The National HIV Testing Campaign has provided a unique stimulus to the general HIV/AIDS response in the country. While so far more than 3 million people have tested in all districts of the country, the campaign also served to augment the scope and scale of other intervention components of the national response. The areas that have benefited from the campaign include advocacy, general behaviour change communication, community mobilization and reduction of stigma, strengthening of laboratory services and training of health care workers.

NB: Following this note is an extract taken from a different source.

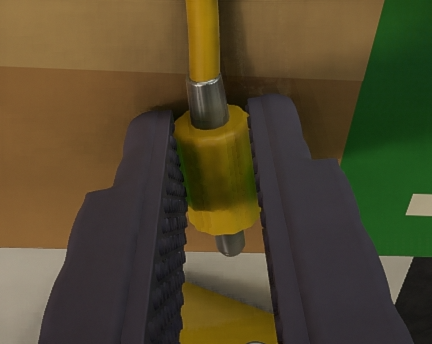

The formulation of the new Health Sector HIV/AIDS Strategic Plan 2008-2012 that will guide the fight against HIV/AIDS pandemic in the next 5 years was completed in June 2007. The editing process by the National AIDS Control Programme (NACP) secretariat has already began and will soon be completed after which the document will be printed and disseminated to all stakeholders throughout the country. The process to review the National Guidelines on management of HIV/AIDS in Tanzania that started in May 2007 is in the final stages. These guidelines were reviewed to accommodate the revised WHO recommendations on care, management and support of HIV/AIDS.
For the past three years, the National HIV/AIDS care and treatment programme has been receiving funds from different sources. The major contributors include; the Government of Tanzania, Global Fund, the Governments of Canada, Sweden, Norway, Netherlands and the United States of America as well as the Clinton HIV/AIDS initiative (CHAI).